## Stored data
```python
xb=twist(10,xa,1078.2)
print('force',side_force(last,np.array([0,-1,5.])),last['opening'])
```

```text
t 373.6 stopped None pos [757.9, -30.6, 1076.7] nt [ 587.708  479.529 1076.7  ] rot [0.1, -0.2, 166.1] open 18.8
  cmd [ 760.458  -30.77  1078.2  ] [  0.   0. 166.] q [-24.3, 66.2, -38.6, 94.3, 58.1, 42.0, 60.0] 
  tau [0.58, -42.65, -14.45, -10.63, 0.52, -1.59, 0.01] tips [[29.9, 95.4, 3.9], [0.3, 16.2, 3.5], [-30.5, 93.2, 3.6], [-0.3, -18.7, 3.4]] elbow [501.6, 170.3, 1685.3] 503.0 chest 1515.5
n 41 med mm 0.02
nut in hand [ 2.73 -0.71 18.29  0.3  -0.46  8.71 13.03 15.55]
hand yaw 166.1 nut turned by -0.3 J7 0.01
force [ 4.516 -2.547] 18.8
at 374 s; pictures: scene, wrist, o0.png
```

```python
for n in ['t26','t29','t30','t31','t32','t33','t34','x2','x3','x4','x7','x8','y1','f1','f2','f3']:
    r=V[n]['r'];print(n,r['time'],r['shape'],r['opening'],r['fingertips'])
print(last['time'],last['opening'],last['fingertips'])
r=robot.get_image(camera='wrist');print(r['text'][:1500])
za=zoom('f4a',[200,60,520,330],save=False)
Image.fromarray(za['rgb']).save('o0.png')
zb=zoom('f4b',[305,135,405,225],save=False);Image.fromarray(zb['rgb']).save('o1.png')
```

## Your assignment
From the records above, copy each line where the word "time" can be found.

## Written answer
    r=V[n]['r'];print(n,r['time'],r['shape'],r['opening'],r['fingertips'])
print(last['time'],last['opening'],last['fingertips'])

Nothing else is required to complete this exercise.